CNN Indonesia | Selasa, 29/01/2019 21:52 WIB
Bachtiar Nasir Sebut 'Musang Berbulu Serban' di Pemilu 2019 Mantan ketua GNPF-Ulama, Bachtiar Nasir meminta masyarakat tidak tertipu dengan pemimpin yang mendadak saleh. (CNN Indonesia/Andry Novelino)
Jakarta, CNN Indonesia -- Mantan Ketua Gerakan Nasional Pembela Fatwa-Ulama (GNPF-Ulama) Bachtiar Nasir mengingatkan masyarakat agar tidak terjebak memilih pemimpin yang mendadak saleh jelang Pemilu 2019.

Hal ini disampaikan Bachtiar lantaran fenomena kelompok Islam yang kerap jadi sasaran empuk politisi untuk menggaet suara jelang pemilu.

"Hari gini banyak musang berbulu serban yang akhirnya umat islam yang akan dirugikan," kata Bachtiar di Jakarta, Selasa (29/1).



Bachtiar berpendapat jumlah umat Islam yang terbilang besar di Indonesia merupakan potensi lumbung suara. Para politisi berlomba-lomba memakai atribut Islam untuk memenangkan suara pemilu. Hal seperti ini, kata Bachtiar, harus dilihat jeli oleh masyarakat.

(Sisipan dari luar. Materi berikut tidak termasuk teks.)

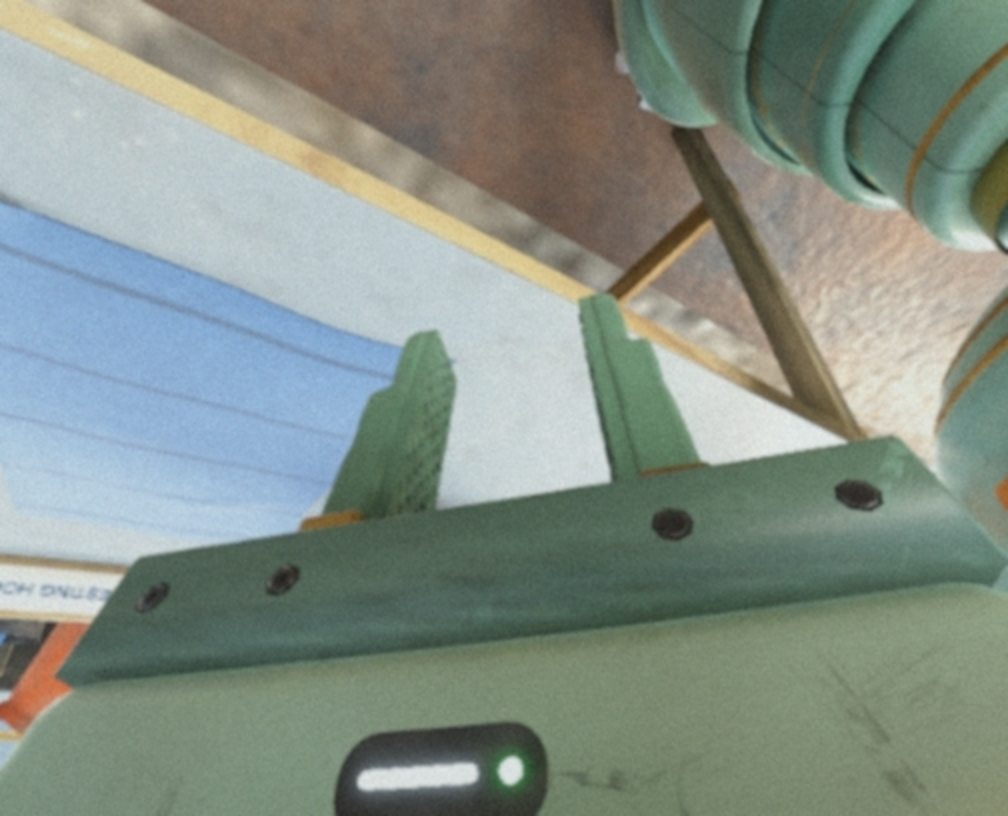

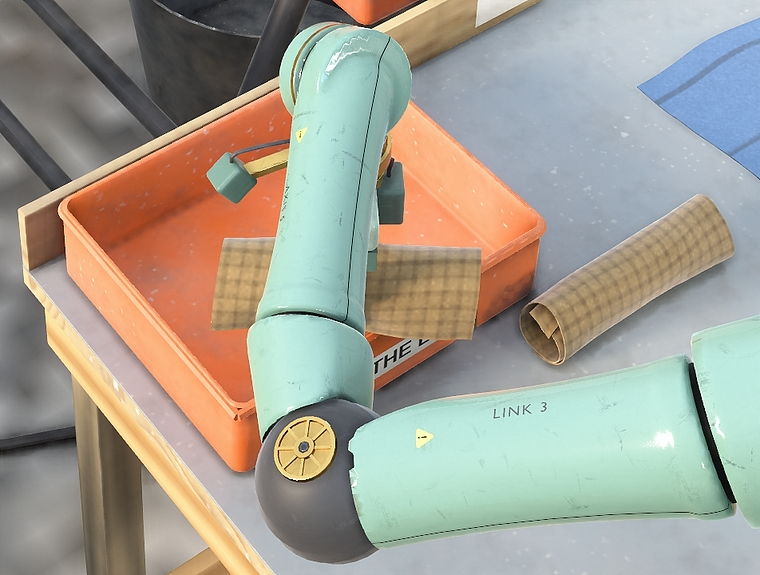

"Kalau yang sudah biasa salat dhuha dan cerita salat dhuha enggak masalah. Kalau yang sudah biasa ke masjid salat subuh, Jumatan bareng-bareng, enggak masalah," kata Bachtiar.

"Yang jadi masalah belakangan ini mendadak tiba-tiba pakai sorban. Cerita tentang kesalehannya tiba-tiba kok jadi nyumbang masjid yang tadi hura-hura dugem. Umat harus tahu enggak ada yang gratis," lucap dia.

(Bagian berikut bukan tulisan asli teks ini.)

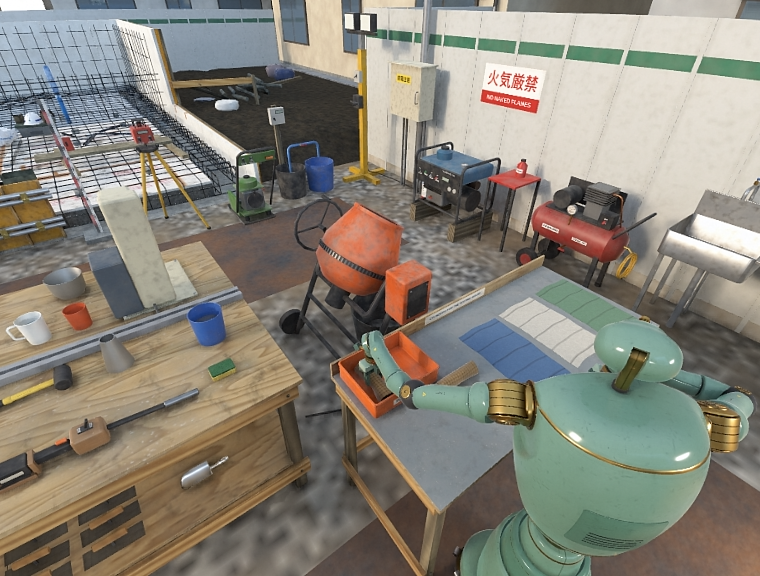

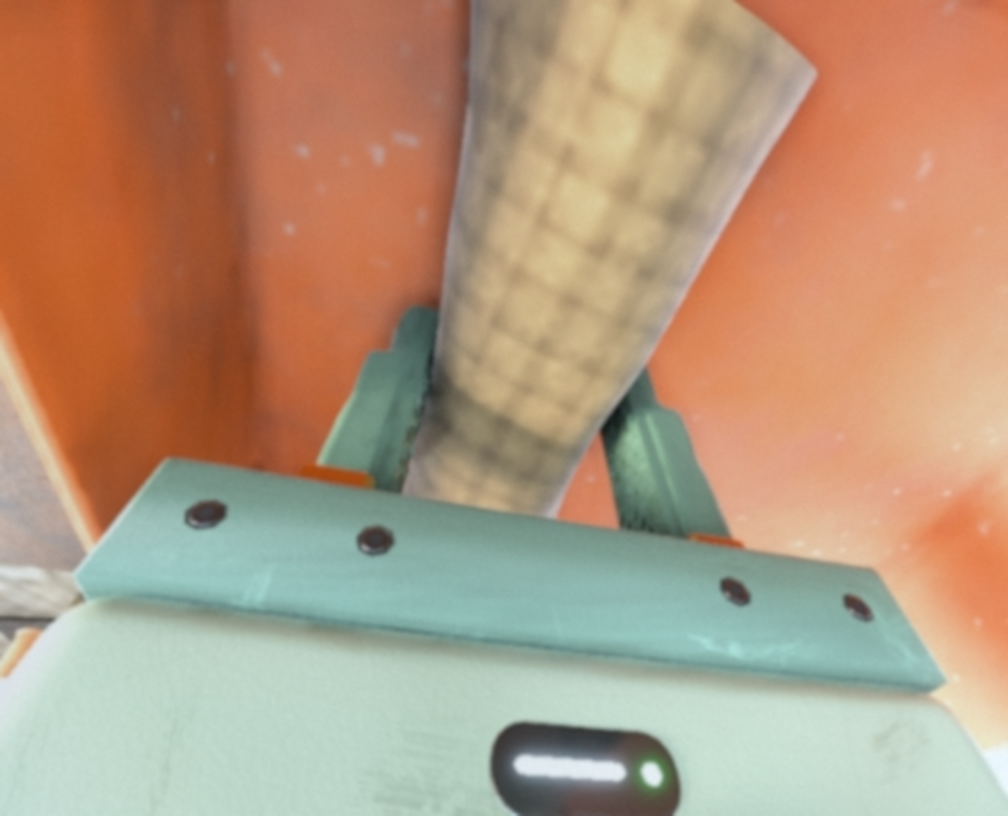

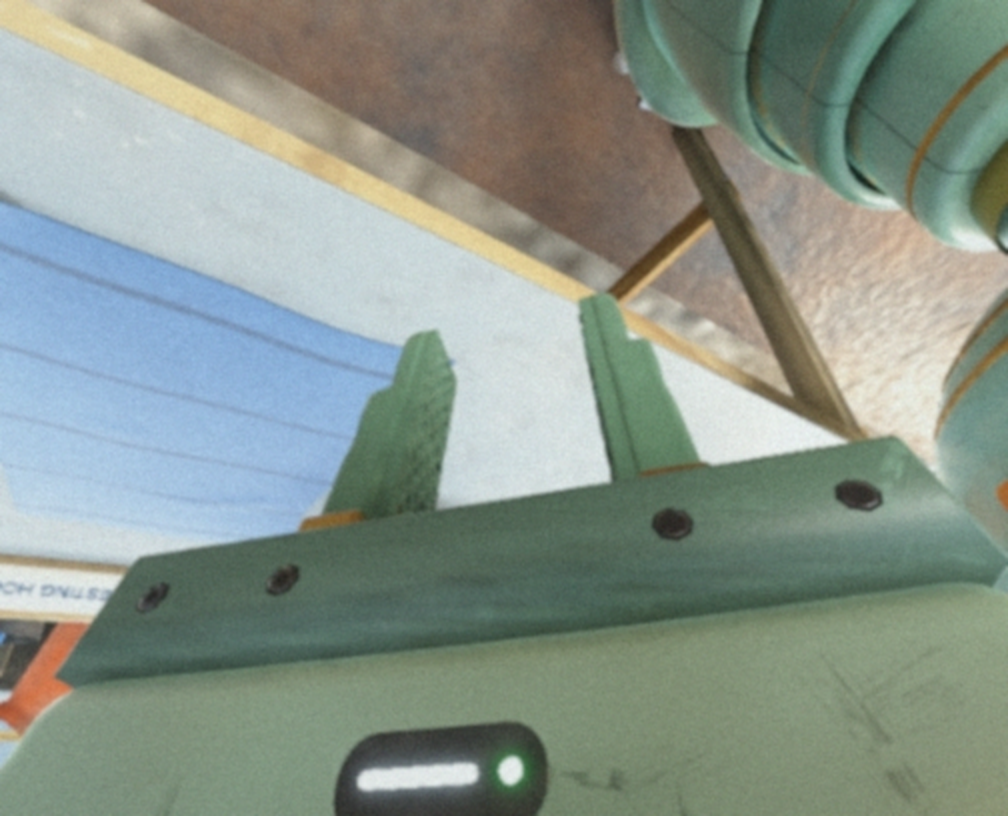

Pentolan Aksi Bela Islam ini pun mengingatkan agar masyarakat tak memilih pemimpin yang berubah sedemikian rupa demi suara politik. Dia juga menganjurkan agar masyarakat tidak golput pada Pemilu 2019.

"Kalau perlu umat tolak yang beginian. Umat harus berani menolak. Umat Islam jangan jadi pemanis atau pendorong mobil mogok," ujarnya.

Bachtiar mengatakan imbauan ini bukan berdasarkan kepentingan politis. Dia dan para pemuka agama lainnya hanya tak ingin masyarakat Indonesia dan sesama saudara Muslim terpecah belah akibat pemilu.

"Kami bicara tentu atas kami enggak punya partai, tidak punya caleg dan kami tidak punya kepentingan apa-apa. Kami juga mengajak umat Islam memelihara persatuan dan persaudaraan atas dasar sesama muslim dan bangsa," tutur dia.